Returning to her hometown after a 15-year stint in New York City, 34-year-old dancer/choreographer Hattie Mae Williams has seen her first year back in Miami marked with artistic achievements. Among them was a grant from the Knight Foundation to develop site-specific dance works at Miami Marine Stadium and Venetian Pool. This month, she presents a new performance work with Miami Light Project as part of the 17th installment of the organization's signature commissioning series, Here & Now.
Titled Snatched, her new piece is "about the exploitation of the black female body," she says. "It’s very dense subject matter, but we really wanted to talk about the gaze — society’s and the male-dominated gaze. How do we feed into that? How can we celebrate our femininity and sexuality without being exploited?”
For Snatched, Williams focused on three historical figures: Sarah Baartman, an African woman who in the early 19th Century was exhibited at European freak shows under the name Hottentot Venus; Ota Benga, a Congolese Pygmy who was put on exhibition in the Bronx Zoo in the early 1900s; and American chanteuse Josephine Baker. "Josephine Baker, in her own way, was put on display," Williams explains. "I think she embodied it more and kind of flipped it.
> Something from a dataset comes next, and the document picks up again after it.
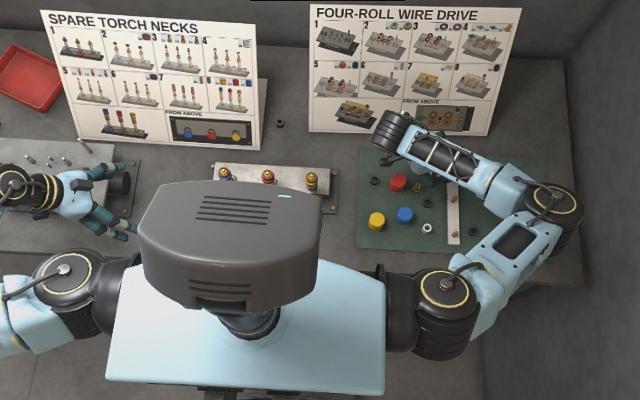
I feel like she really embodied herself, her sexuality, and used it as a political weapon."
A powerful performer, Williams is collaborating with artists Shaneeka Harrell, who recently stunned in the solo work From the Corner of Cassius Clay; Loni Johnson; and Alexis Caputo to guide the audience around Miami Light Project’s Light Box Theater. "It’s a site-specific happening, and I choreographed it specifically for the space so that the audience travels around on a journey throughout the space. It was important for me, for this piece, not to leave everything inside the theater: being on another type of platform, another type of auction block, another type of 'let me entertain you,' and just kind of get everyone down to the same level."In many ways, this piece is a personal exploration of Williams’ experiences returning to and reacquainting herself with her hometown. "I’m walking around in this black female body, and especially moving back to Miami, a lot of things that I thought were resolved here in the city as far as racial knowledge, I was surprised that it's not,” she says reflectively.
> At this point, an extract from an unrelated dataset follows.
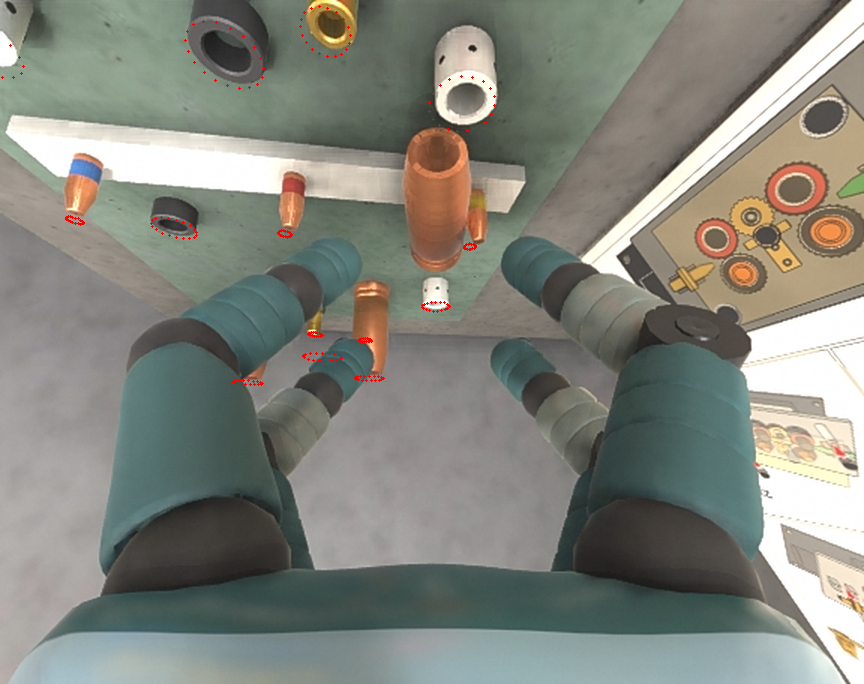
"In New York City, it's more like, 'What do you do?’ Here it’s, ‘What are you?’ and this is something I grew up with a lot. I’m biracial; I identify myself as a black female, so to come to Miami and once again be bombarded by those questions, people fixing their eyes on me, trying to figure out where I’m from, am I feminine enough, all these things started kind of resurfacing for me, and I started looking at the whole structure of where is this coming from? What are the historical references I can pull from? This whole desire to gather and create conversation, and create kind of protection, also, for women of color, was a real motivator for me with the piece. It comes up a lot: Where is our place here in the city?”
Williams credits Miami Light Project and Here & Now for giving her not only the funds and a venue to create this project but also the creative space to explore those questions of place and belonging. "Here & Now has always been one of the main resources here for the dance community; it's always been something I wanted to do. It’s very Miami to me, very part of the arts scene.”
– Rebekah Lanae Lengel, artburstmiami.com
Miami Light Project presents Here & Now 2015 — featuring Liz Ferrer, Lazaro Godoy, Hattie Mae Williams, and Michael Yawney — at 8 p.m. this Thursday through Saturday and May 14 through 16 at the Light Box at Goldman Warehouse, 404 NW 26th St., Miami. Tickets cost $25 via miamilightproject.com and 866-811-4111.